Laws cannot create harmony

Another panellist, National Young Lawyers Committee chief Syahredzan Johan, argued that legal avenues were not the way to combat hatred except as a last resort. The solution is to engage directly with extremists.

Syahredzan said that laws by themselves cannot create harmony, which should come from engagement, tolerance, understanding and acceptance.

If a racist or bigot is sent to jail, he would still be bigoted when he leaves prison and be resentful about his experience, while other bigots would simply go underground to air their views.

“So, we will have this faux veneer, this faux shine of harmony, where we all sing ‘Kumbaya’ with Malays, Chinese, Indians, Iban, and Kadazan all living peacefully.

“But there are pockets of extremism within us, and because they cannot voice them out and no one is engaging with them because we can’t see them with the laws that we have; sooner or later, it is all just going to boil over,” Syahredzan (right) said.

If bigots could air their views freely, there would be enough people who would call them out, and society would become more mature in that process.

He said the problem with the Sedition Act is that it does not have the right compromise between freedom of speech and maintenance of public order, but there are other laws in the Penal Code and the Malaysian Communication and Multimedia Commission (MCMC) Act that can protect against threats to public order.

If it is felt that the existing laws are inadequate, Syahredzan added, then there should be discussions on alternative legislation, such as the laws proposed by the National Unity Consultative Council (NUCC).

The NUCC is formed by PM Najib Razak to recommend laws to replace the Sedition Act, which he had promised to repeal two years ago.

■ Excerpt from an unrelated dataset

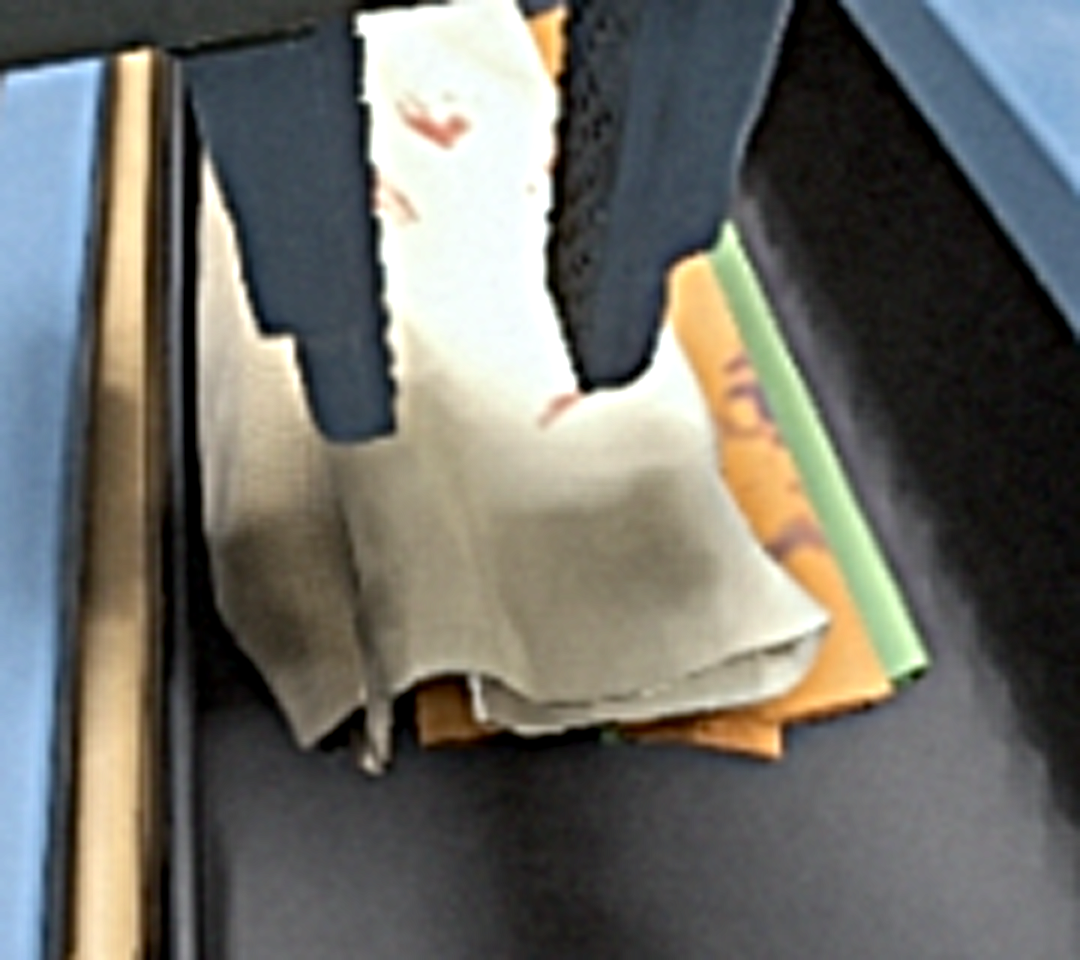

Since then, right-wing groups have protested the move.

Harking back to 16th century

Another speaker, Proham chairperson Kuthubul Zaman, said Malaysia’s use of the Sedition Act against political dissidents has taken the use of the law in the country back to its 16th century origins in the United Kingdom.

In explaining the history of the Sedition Act, Kuthubul said it was a remnant of a UK court practice known as the Star Chamber, which was used as a tool for the Tudor Dynasty to maintain power at a time when the English monarch’s right to rule was considered divine and absolute.

Although the Star Chamber was abolished in 1641, some of it survived in English Common Law and was later codified, and then brought into the statute books of the British colonies.

Since then, Kuthubul (left) said, many of these colonies have either abolished the law, or narrowed the definition of sedition by limiting it to actions that are intended to incite rebellion or similar unrest.

In contrast, in Malaysia there is no need to prove intention or whether unrest had been caused by an allegedly seditious remark or action.

“You say it, you will be found guilty... by ignoring contemporary standards and principles and by ignoring the rights guaranteed by legislative restrictions in the Federal Constitution, Malaysian jurisprudence has returned sedition to its 1606 origins in the court of Star Chamber.

“Malaysia’s Sedition Act allows for absurdities of the kinds satirised in the children’s story ‘The Emperor’s New Clothes,” lamented Kuthubul.